I've been thinking a lot about expectations this week.
A number of years ago, when I was visiting my brother, he criticized me for not doing something that he expected me to do. It was a frustrating talk because he wasn't at all willing to hear my perspective. But what bothered me the most about it was when I said "you can just ask" and he said "I shouldn't have to".
I was doing everything culturally expected of a good guest, I didn't even know what his extra expectations were, and yet he felt entitled to be mad at me for not automatically knowing them, and not living up to them.
It can be so easy for us to let our expectations get ahead of us, to make assumptions based on our own perspectives, and to then feel let down.
And I feel like I'm seeing a lot of this kind of thing in people's experience with media these days. There seems to be a clash happening between expectations and reality. And people feeling genuinely upset when the reality is not what they wanted.
I'm seeing a lot of complaints and "critiques" that seem to fall in to the category of "this is not how I personally want this to go" or "this doesn't resonate with my personal experience".
To be clear, I'm not saying this in a pointing fingers kind of way, because I have 100% done it myself.
When the trailer for Cutie Pie first came out, I got so excited imagining Kuea as some bad boy living a double life. He was going to be so hard to tame, he was going to put Lian through the wringer, and it was going to be amazing.
What I got was something very different from what I expected, and I struggled with the show.
But it was a really valuable learning moment for me. Because everything in the trailer was in the series. It was my interpretation of it, of those few minutes out of hours of material, my assumptions about the moments not yet shown, that caused me frustration.
That was a turning point in my "let's see where the journey takes us" philosophy. And I have to say, engaging in QL has been a hell of a lot more fun since I learned to let go of what I thought should happen.
I still have critiques of shows, of course I do. Nothing is above criticism. But I don't get so personally affronted now when something doesn't do what I expect. I'm more willing to see where the destination takes us before I decide the journey isn't working.
Of course I am still human, and I still get caught off guard sometimes by expectations I didn't realize I had let slip in.
But I have found my experience immeasurably improved by considering a few things when I'm watching a series:
- Am I leading with curiosity, or judgment?
- What is happening here culturally? What assumptions am I making based on my own background and country of origin? What happens if I step back and look at the bigger picture of how this culture engages with media? Do I even know, or do I have more to learn?
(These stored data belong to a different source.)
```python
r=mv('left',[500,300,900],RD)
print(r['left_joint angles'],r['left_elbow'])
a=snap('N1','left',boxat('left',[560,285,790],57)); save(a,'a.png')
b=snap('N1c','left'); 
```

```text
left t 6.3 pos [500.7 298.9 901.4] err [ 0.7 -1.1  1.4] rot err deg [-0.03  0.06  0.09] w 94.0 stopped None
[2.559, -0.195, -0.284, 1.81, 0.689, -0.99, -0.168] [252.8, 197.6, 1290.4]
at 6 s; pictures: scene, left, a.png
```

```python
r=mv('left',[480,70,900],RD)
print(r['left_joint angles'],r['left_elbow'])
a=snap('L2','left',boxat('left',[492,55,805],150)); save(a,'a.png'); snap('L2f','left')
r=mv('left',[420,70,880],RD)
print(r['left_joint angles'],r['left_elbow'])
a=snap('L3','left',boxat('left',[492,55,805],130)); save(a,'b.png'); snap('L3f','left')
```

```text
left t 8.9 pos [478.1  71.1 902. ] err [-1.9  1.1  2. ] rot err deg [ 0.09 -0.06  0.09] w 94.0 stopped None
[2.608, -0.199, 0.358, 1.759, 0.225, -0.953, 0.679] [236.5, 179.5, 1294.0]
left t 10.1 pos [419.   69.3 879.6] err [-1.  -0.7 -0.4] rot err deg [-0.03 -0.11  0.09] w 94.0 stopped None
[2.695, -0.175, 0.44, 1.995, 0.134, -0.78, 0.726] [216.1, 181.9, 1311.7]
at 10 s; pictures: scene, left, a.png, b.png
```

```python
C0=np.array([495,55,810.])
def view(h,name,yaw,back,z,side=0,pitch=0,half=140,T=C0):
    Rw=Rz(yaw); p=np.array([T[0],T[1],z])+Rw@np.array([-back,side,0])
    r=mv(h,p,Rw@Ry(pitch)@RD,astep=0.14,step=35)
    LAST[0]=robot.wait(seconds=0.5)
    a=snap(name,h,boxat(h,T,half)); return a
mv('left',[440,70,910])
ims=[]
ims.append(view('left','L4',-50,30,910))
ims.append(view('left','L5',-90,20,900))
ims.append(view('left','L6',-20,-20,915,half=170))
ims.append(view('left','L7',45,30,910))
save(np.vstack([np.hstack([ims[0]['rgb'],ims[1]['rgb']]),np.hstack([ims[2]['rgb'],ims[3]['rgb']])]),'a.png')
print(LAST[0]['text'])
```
- Is this actually bad... or is it just not for me? Is this just not resonating with me? Is it making me uncomfortable? What can this discomfort tell me about myself? Is it a bad show, or just a show I need to walk away from?
- Am I more focused on the story I want told, and not paying enough attention to the story that the creators of the series want to tell? What assumptions am I making about their intent?
- Am I only focused on what the value is for me as an individual, and not considering how this may be making other people feel seen or be meeting their needs? Can I acknowledge that there can be inherent value in things that do not give value to me personally?
There is value in critique, but there is also importance in self-reflection and understanding why we are feeling the way that we are, and when our own setting of expectations may be playing a role.
It's funny that in some ways this seems to be a reflection of what a golden age of QL we are living in - there are so many options, and time is so scarce, that I can see why people are frustrated when they feel like a show is not living up to what they wanted.
But as someone who has lived multiple decades without this kind of media, and only relatively recently having been able to experience it...there is a lot more to be gained by reveling in what you are loving than over what you are hating.